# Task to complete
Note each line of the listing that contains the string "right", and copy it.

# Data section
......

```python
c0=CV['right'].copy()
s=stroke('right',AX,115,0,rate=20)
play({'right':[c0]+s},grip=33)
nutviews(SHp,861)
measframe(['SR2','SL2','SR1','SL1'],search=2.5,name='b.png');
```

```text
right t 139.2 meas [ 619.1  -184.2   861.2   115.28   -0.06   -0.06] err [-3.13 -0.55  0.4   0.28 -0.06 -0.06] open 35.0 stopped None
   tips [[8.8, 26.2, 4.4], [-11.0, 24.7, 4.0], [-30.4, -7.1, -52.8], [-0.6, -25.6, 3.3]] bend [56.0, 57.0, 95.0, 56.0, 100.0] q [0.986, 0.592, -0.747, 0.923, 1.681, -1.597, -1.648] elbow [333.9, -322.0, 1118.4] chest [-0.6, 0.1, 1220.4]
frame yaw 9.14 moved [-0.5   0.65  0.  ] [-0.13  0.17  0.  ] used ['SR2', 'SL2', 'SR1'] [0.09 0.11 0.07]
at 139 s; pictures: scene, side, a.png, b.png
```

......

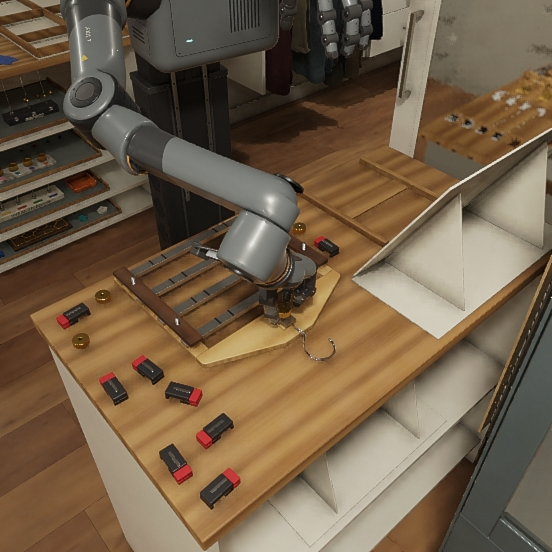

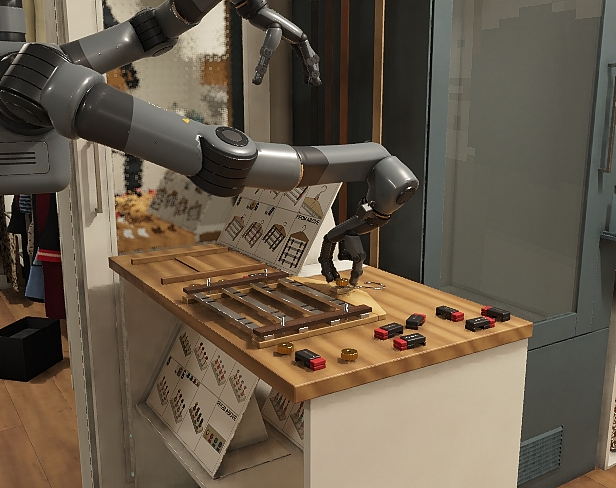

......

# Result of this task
c0=CV['right'].copy()
s=stroke('right',AX,115,0,rate=20)
play({'right':[c0]+s},grip=33)
right t 139.2 meas [ 619.1  -184.2   861.2   115.28   -0.06   -0.06] err [-3.13 -0.55  0.4   0.28 -0.06 -0.06] open 35.0 stopped None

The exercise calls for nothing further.